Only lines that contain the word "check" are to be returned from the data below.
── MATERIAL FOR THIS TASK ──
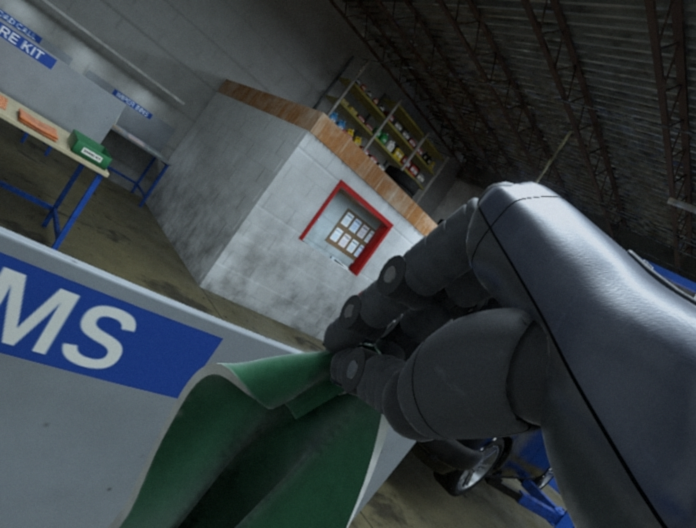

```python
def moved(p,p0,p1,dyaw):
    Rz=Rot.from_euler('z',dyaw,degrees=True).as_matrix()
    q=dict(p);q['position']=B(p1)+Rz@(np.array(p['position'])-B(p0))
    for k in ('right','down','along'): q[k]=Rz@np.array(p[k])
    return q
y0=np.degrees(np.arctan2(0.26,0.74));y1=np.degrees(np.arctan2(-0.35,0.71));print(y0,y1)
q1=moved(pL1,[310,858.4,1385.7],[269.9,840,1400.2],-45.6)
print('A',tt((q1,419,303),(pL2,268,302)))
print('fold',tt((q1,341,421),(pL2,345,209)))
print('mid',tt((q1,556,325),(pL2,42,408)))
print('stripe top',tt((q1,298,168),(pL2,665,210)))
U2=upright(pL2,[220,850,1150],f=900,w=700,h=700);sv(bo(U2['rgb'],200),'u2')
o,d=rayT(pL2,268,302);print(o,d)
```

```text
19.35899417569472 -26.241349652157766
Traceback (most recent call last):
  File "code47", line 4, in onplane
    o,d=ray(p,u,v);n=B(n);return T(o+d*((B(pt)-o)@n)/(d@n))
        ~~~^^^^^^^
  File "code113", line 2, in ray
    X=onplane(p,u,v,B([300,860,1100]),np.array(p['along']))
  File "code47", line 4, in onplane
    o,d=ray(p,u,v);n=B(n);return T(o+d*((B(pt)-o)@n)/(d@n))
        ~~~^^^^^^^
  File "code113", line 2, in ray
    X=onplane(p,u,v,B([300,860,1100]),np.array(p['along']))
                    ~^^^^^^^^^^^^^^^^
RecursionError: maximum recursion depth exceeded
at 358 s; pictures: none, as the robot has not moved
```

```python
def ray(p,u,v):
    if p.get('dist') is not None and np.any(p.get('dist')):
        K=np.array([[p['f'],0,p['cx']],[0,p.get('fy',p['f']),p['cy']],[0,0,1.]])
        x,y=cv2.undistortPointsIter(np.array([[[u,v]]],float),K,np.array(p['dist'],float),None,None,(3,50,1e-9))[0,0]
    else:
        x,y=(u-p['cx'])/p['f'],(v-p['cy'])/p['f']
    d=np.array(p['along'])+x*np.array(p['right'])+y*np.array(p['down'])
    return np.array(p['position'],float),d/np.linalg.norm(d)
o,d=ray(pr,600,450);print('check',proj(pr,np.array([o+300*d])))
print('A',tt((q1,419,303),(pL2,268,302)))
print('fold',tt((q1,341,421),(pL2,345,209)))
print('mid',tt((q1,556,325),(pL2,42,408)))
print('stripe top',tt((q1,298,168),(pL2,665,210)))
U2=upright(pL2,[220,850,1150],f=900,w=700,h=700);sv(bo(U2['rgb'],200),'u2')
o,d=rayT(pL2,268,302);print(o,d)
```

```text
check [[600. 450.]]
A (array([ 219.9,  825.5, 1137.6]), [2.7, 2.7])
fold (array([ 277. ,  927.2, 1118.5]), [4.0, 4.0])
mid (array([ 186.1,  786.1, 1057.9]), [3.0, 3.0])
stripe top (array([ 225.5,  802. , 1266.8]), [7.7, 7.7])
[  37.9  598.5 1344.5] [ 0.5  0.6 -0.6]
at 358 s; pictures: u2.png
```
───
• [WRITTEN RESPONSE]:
o,d=ray(pr,600,450);print('check',proj(pr,np.array([o+300*d])))
check [[600. 450.]]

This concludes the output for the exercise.